Secondo la Federal Reserve (Fed, banca centrale americana), il debito delle famiglie ammonta al 75% del PIL - vale a dire 15.600 miliardi di dollari: che è più di quello della Francia e della Germania (60%, e 57%), ma in un paese in cui si prende in prestito e ci si indebita per qualsiasi cosa, dalla scuola materna alla pensione, ipotecando e impegnando la propria casa - negli Stati Uniti, il prestito dipende dal prezzo dei beni che si vogliono acquistare, e non dalle capacità di rimborsarlo -, dopo il 2007 questo tasso è crollato, nel momento in cui aveva raggiunto il record del 99%. Per quel che riguarda il debito delle imprese non finanziarie (15.300 miliardi di dollari, secondo la Fed), di cui si continua a dire che è diventato folle, con l'emergere di attori privati (comprese le società di investimento non quotate), esso ha raggiunto il 75% del PIL, contro il 143% in Francia ed il 57% in Germania. Detto in altre parole, è più rischioso il Casino che il Walmart. Tuttavia, ciò non ha impedito che il debito arrivasse a dei livelli record, passando dal 61% del PIL, dopo l'approfondirsi della crisi finanziaria nel 2012, al 75% odierno, mentre esso rappresenta una quota sempre più grande dei profitti. Eppure, i fallimenti aumentano poco, grazie al calo dei tassi d'interesse, anche se il mercato delle obbligazioni rischiose si sta restringendo. «Nelle Piccole e Medie Imprese, il debito a rischio ha raggiunto dei livelli elevati negli Stati Uniti», sottolinea l'FMI in quella che è stata la sua relazione sulla stabilità finanziaria, pubblicata mercoledì scorso. La cosa non ha impedito alle imprese di aumentare quello che è il loro debito alla fine dell'estate. L'Apple è tornata sul mercato per la prima volta dal novembre del 2017 per raccogliere 7 miliardi di dollari: gli investitori, scottati dal basso rendimento dei titoli di Stato causato dalle banche centrali, hanno cercato un po' più rischio in maniera da avere una migliore remunerazione. Per quel che riguarda le imprese - le quali almeno pagano il tasso del 2,96% ai loro creditori: cosa quanto meno preferibile ai tassi negativi europei -,  secondo il Financial Times, l'occasione ha fatto l'uomo ladro.

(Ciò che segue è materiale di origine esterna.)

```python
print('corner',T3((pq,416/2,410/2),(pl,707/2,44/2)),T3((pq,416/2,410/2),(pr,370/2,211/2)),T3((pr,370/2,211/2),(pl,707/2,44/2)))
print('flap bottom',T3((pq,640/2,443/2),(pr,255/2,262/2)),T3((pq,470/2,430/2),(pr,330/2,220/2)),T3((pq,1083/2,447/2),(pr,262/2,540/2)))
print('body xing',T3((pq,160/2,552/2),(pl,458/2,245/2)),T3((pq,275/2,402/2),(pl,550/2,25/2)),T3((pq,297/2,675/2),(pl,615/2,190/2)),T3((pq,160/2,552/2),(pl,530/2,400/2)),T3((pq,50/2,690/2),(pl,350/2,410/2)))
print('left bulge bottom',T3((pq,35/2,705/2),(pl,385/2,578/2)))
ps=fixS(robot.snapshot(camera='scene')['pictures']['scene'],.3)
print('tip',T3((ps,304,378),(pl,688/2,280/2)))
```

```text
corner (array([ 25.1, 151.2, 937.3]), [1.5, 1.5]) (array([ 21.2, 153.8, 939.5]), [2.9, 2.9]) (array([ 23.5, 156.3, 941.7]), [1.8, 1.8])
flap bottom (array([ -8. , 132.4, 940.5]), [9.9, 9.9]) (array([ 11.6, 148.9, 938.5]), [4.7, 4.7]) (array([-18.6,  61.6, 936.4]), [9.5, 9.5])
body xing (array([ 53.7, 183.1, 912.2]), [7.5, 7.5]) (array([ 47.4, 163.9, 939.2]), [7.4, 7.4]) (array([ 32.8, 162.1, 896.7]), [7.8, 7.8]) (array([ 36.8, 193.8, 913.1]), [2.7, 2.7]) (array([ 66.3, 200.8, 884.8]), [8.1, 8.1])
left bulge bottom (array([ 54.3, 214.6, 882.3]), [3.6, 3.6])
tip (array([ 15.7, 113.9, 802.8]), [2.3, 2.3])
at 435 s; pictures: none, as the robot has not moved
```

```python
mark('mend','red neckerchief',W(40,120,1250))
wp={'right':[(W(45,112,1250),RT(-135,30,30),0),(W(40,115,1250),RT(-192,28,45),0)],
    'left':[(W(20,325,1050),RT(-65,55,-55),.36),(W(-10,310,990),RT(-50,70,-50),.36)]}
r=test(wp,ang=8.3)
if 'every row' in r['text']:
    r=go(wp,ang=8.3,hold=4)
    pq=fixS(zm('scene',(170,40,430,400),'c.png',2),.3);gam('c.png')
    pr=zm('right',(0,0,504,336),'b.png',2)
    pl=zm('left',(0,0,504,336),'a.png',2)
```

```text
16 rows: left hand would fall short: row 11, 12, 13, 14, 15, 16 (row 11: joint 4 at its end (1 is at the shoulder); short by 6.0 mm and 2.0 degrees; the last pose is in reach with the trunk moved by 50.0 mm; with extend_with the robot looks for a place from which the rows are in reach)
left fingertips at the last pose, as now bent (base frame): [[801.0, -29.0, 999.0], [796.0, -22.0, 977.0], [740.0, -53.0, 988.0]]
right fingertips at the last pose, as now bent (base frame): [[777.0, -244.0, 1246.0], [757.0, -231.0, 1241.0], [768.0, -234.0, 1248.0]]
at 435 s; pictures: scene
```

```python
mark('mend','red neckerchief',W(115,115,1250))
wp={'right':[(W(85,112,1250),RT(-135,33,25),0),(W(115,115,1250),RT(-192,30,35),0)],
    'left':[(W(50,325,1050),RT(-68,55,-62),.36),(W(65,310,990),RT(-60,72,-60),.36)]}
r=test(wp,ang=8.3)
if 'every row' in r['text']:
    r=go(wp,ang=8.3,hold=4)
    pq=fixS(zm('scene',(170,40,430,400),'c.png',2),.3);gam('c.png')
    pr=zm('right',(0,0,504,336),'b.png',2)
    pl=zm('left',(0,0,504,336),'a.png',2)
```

In Asia, la paura di una crisi finanziaria.
«Se lasciata fuori da ogni controllo, l'accumulazione del debito minaccia la stabilità finanziaria, soprattutto nell'attuale contesto, in cui i rischi di shock esterni sono elevati», ha avvertito, in una suo rapporto pubblicato alla fine di settembre, la Banca Asiatica dello Sviluppo. Va detto che nei paesi emergenti asiatici, compresa la Cina, il debito privato, dalla crisi finanziaria del 2008, è aumentato di due terzi, per arrivare a circa il 170% del loro PIL . In presenza di un brusco calo della crescita globale, o di un acutizzarsi del conflitto commerciale tra la Cina e gli Stati Uniti, il peso del debito rischia diventare tanto più insostenibile, dal momento che viene talvolta utilizzato per mantenere in vita delle attività fragili. Ci sono altri rischi: in alcuni paesi, una parte significativa del debito contratto dalle imprese è espresso in valute estere (per esempio, la metà del debito indonesiano), cosa che li rende vulnerabili al minimo aumento del dollaro o dell'euro. L'Asia, che rappresenta circa i due terzi della crescita del PIL mondiale, attrae gli investitori in cerca di rendimenti. In un rapporto pubblicato in agosto, la società internazionale di consulenza McKinsey ha osservato che la regione nel 2018 ha assorbito il 36% degli afflussi di capitale mondiale, contro solamente il 12% del 2007. E, secondo la società americana - preoccupata a causa di «segnali minacciosi» e del deterioramento del settore finanziario che annunciano una crisi - quasi la metà di questi flussi finanziari è costituita da «prestiti esteri altamente volatili». Un tale livello di indebitamento indebolisce le banche.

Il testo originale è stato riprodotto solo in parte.